Claudio Abbado, en sus primeros años como director de orquesta

Quienes asistimos a su despedida de España jamás podremos llegar a olvidar aquella Novena mahleriana con la Orquesta del Festival de Lucerna, el ideal conjunto que él había ayudado a fundar convocando a los mejores músicos de entre las principales agrupaciones europeas y solistas, grandes amigos como Sabine Meyer o Natalia Gutman.

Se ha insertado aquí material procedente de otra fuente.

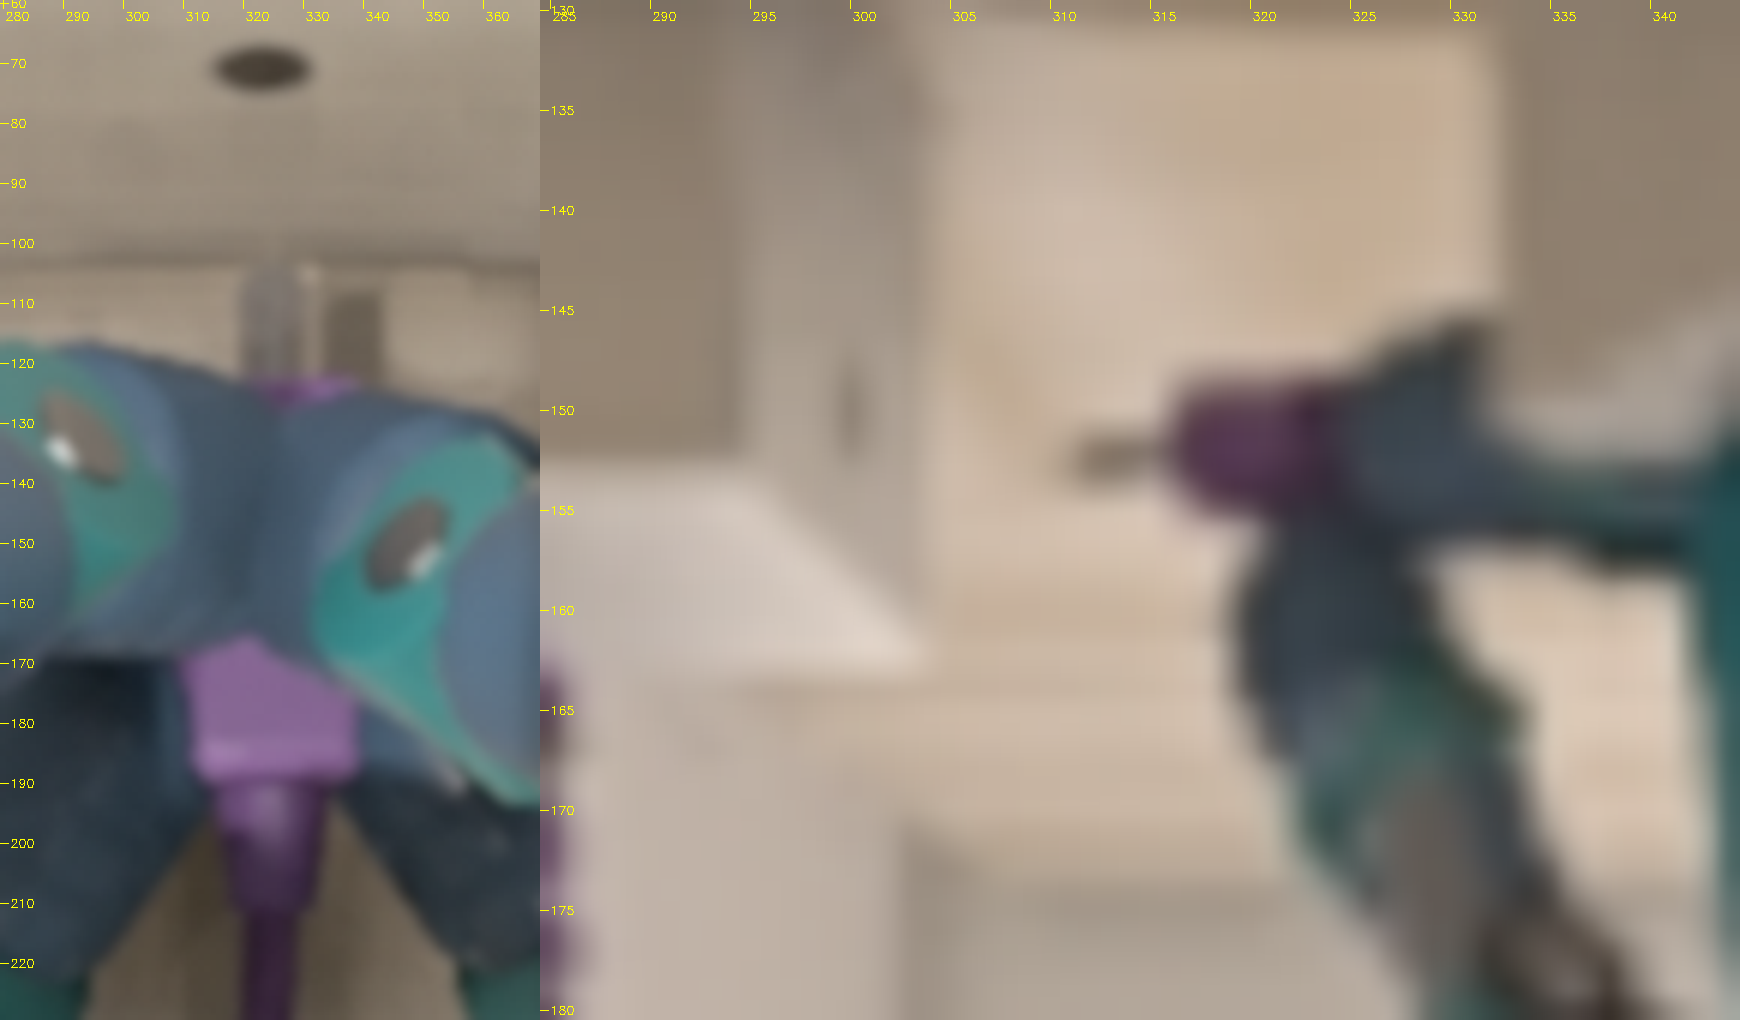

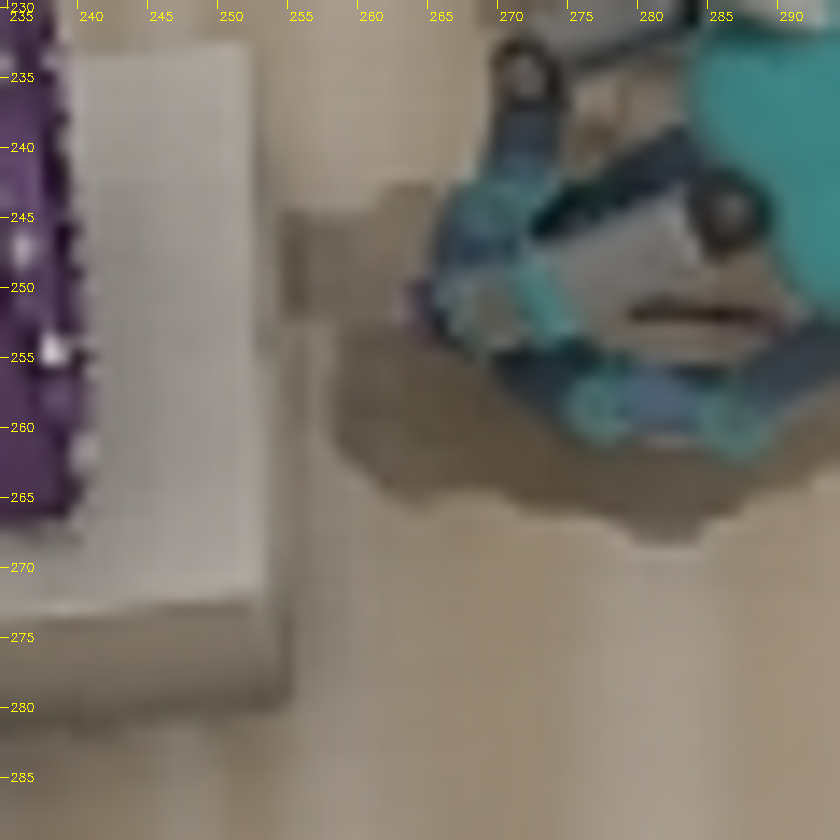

Aquel día, en Madrid, las luces del Auditorio Nacional fueron apagándose una por una hasta casi quedar en penumbra durante los sobrecogedores últimos compases de la sinfonía. Mientras, la figura debilitada del otrora titán Abbado se transfiguraba en la del demiurgo que, a través de este postrero acto de amor por la vida, nos transmitía a los presentes, elevándonos, una suerte de comunicación superior, un mensaje del más allá, como una intuición del paraíso. Dicen que nos quedan sus grabaciones. Y a algunos, este poderoso recuerdo.